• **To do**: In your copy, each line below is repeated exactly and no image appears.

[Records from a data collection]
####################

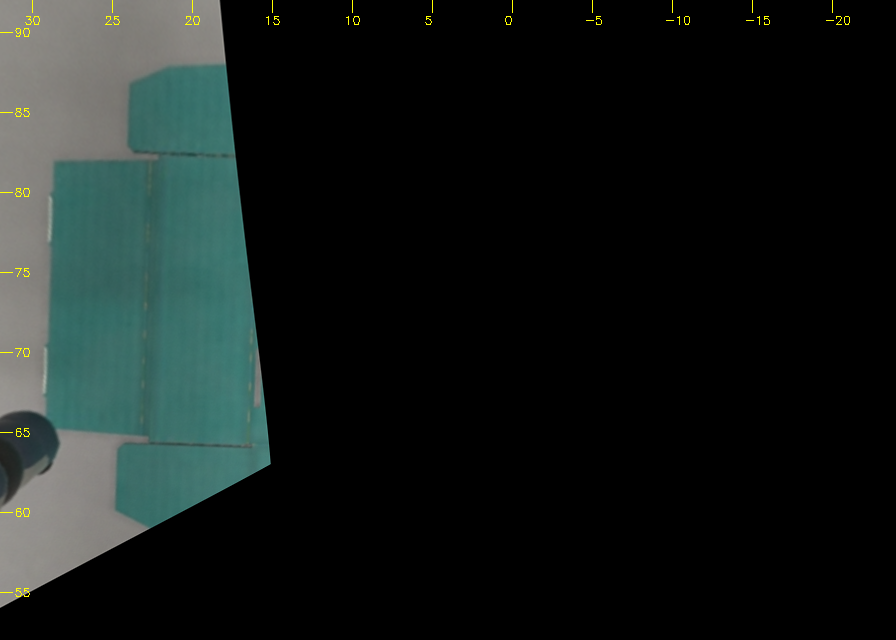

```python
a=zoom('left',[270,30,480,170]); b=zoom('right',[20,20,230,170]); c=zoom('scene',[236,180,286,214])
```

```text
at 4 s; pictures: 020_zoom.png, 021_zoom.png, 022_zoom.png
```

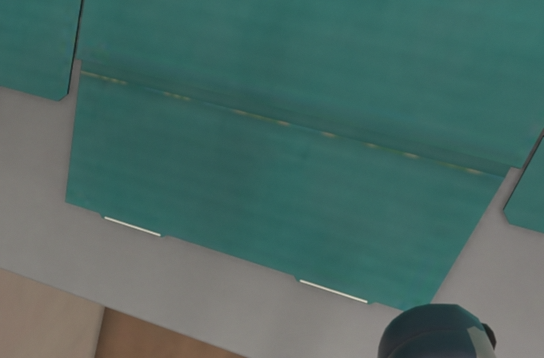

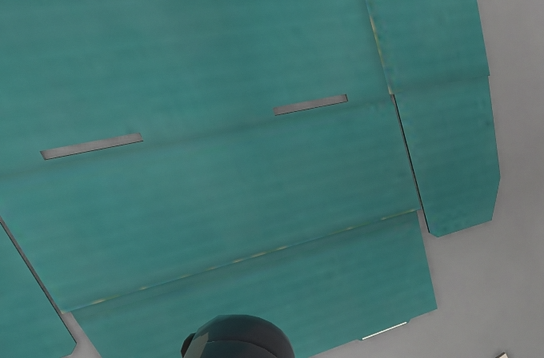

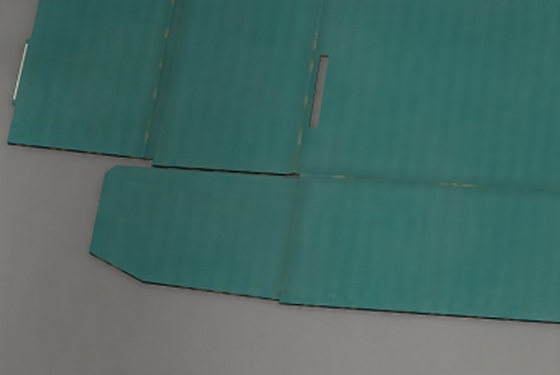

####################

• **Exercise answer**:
```python
a=zoom('left',[270,30,480,170]); b=zoom('right',[20,20,230,170]); c=zoom('scene',[236,180,286,214])
```

```text
at 4 s; pictures: 020_zoom.png, 021_zoom.png, 022_zoom.png
```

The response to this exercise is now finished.